You used to be able to convert to monero and then back into bitcoin to make it completely untraceable. Suspiciously all exchanges stopped offering monero in a coordinated way at the same time.
Very suspiciously, almost like someone working with preventing money laundering noticed and sent them a letter reminding them about 18 U.S. Code §1956, which makes it a crime to assist in obfuscating the origin of proceeds from crime.
If you know about anyone using Monero for that purpose, you can't use Monero, since obfuscating the origin of transactions is something you do as a condition of participating in Monero (either as a miner or through paying transaction fees).
This is all US (and Western Europe) centric perspective. Last time I was in HK you could cash out basically any kind of crypto to cash easily, no questions asked. There will always be somewhere like that in the world
Eventually interpol does their thing and most people stop participating in distributed organized crime when their plausible deniability loses plausibility.
And if you have to go to north korea to cash out, then the convenience is much lower.

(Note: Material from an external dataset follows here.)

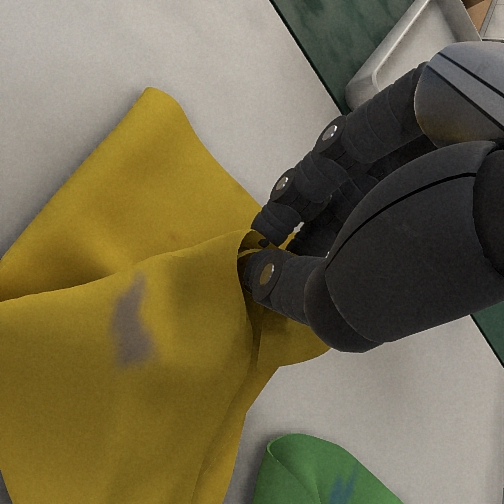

Yeah, I can see both sides of this argument. We're certainly already in a situation where Monero in particular is very much persona non grata in a lot of countries and the only way to cash it out to fiat is P2P (which is risky).
Having said that, if you are a crypto proponent, you would argue that cashing out to fiat will become less and less necessary as time goes on and simply swapping to USDT/USDC and spending that will become easier. The jury is still out on that one
Gold and banknotes also have the property of being bearer assets but they're less worrying if you're the authorities because they're physical.
You can (and people often do especially with banknotes) do crime and tax evasion with them, but you can't transport them across borders in large quantities easily.
Something like monero has the potential to be almost as fast and convenient as a fiat bank transfer but able to be done in any size and be untraceable - that's a combination that doesn't win you many friends in western governments
In the grey areas of business, it is not uncommon to be allowed to keep doing gray area shit if and only if you're willing to play ball with authorities. Once you start making their work impossible, they'll bring down the hammer.
Everyone should just assume that if they're trying to hide themselves via some service, that said business will provide your information/data to the authorities, if asked to.